Merespons hal tersebut, Menteri Pembedayaan Perempuan dan Perlindungan Anak RI, menyampaikan bahwa usulan pemerintah terhadap naskah RUU TPKS tidak jauh berbeda dengan masukan Komnas Perempuan. Salah satu hal yang menjadi fokus utama KPPPA yakni terkait penyelenggaraan sistem layanan terpadu. KPPPA sepakat bahwa layanan terpadu yang dimaksud tidak terbatas pada UPTD PPA saja melainkan seluruh elemen, termasuk penyedia layanan berbasis masyarakat, kepolisian, rumah sakit, dan pemerintah daerah. Dengan demikian, sistem layanan terpadu dapat memberikan layanan yang komprehensif bagi korban kekerasan seksual, mulai dari pelayanan hukum, psikologis, kesehatan, pemulangan, hingga reintegrasi sosial. Dalam hal penguatan layanan ini, Bintang Darmawati mengatakan bawah KPPPA telah melakukan beberapa simulasi di daerah. Harapannya, setelah RUU TPKS ini disahkan, sistem layanan terpadu tersebut sudah siap diimplementasikan.

Selanjutnya, Ratna Susianawati menyampaikan bahwa dalam proses penyusunan usulan pemerintah atas naskah RUU TPKS telah melibatkan berbagai pihak termasuk elemen masyarakat sipil. Di dalam Daftar Invetarisasi Masalah (DIM) yang disusun pemerintah, telah diusulkan sejumlah hal termasuk di dalamnya pengaturan tentang kekerasan berbasis gender online, pasal jembatan untuk hukum acara, dan sistem layanan terpadu. KPPPA juga berkomitmen akan memastikan usulan Komnas Perempuan dimasukkan dalam proses pembahasan antara DPR dan Pemerintah nantinya.

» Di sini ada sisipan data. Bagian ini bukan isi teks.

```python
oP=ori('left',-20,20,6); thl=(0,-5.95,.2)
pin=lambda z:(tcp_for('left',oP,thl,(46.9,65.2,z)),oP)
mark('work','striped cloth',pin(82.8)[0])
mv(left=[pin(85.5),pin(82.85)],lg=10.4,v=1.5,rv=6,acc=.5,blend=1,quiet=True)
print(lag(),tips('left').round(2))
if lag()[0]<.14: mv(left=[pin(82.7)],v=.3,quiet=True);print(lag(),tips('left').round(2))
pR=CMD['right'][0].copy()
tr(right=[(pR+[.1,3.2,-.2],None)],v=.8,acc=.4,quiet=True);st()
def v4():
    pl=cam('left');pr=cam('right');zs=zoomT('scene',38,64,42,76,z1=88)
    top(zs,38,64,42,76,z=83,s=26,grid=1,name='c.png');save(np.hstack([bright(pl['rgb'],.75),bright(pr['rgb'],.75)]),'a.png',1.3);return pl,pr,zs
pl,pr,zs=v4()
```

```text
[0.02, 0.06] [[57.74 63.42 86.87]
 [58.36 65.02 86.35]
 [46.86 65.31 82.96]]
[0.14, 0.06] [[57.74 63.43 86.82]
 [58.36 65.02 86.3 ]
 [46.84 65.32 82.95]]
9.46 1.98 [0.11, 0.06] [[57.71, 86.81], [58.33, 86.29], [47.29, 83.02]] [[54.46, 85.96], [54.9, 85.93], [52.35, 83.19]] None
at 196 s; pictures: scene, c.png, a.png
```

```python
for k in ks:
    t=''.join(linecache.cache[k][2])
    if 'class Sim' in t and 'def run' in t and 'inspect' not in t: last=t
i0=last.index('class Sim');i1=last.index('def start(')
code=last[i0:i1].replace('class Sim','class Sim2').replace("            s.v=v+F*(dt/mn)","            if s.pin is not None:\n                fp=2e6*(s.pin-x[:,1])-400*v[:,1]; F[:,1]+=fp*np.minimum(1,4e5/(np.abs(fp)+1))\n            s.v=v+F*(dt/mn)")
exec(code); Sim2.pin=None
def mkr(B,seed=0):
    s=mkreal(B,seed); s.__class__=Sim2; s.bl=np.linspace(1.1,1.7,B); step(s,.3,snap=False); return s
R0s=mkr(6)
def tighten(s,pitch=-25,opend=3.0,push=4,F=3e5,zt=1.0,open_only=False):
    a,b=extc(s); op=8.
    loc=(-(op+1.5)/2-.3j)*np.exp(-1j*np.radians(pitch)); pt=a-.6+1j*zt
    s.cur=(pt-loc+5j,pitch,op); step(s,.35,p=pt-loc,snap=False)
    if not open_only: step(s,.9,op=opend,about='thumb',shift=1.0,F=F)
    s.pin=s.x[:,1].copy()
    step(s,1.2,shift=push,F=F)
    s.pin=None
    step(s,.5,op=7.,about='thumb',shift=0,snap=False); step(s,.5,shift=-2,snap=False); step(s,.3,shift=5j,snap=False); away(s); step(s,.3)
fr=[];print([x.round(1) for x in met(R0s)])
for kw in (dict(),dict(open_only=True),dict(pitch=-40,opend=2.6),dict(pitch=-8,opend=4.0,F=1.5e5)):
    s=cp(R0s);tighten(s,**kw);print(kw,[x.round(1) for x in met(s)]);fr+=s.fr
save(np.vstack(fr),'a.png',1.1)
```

Pada pertemuan ini, Olivia Salampessy selaku Wakil Ketua Komnas Perempuan menyampaikan bahwa dibutuhkan penguatan kelembagaan Komnas Perempuan dalam rangka melaksanakan mandatnya sebagai salah satu Lembaga Nasional Hak Asasi Manusia (LNHAM). Berdasarkan hasil pemantauan Komnas Perempuan, angka kekerasan terhadap perempuan dan anak meningkat dengan beragam bentuk. Hal ini juga ditegaskan oleh Menteri Pemberdayaan Perempuan dan Perlindungan Anak bahwa kasus kekerasan seksual adalah masalah yang serius. “Tiada hari tanpa pemberitaan kasus kekerasan seksual, payung hukum yang komprehensif harus segera dihadirkan karena korban tidak bisa lagi menunggu,” ujar Bintang Darmawati.

Diskusi ini menjadi ruang dialog yang substantif antara dua lembaga yang telah lama bekerja sama dan bersinergi dalam hal perlindungan perempuan dan penghapusan segala bentuk kekerasan berbasis gender di Indonesia.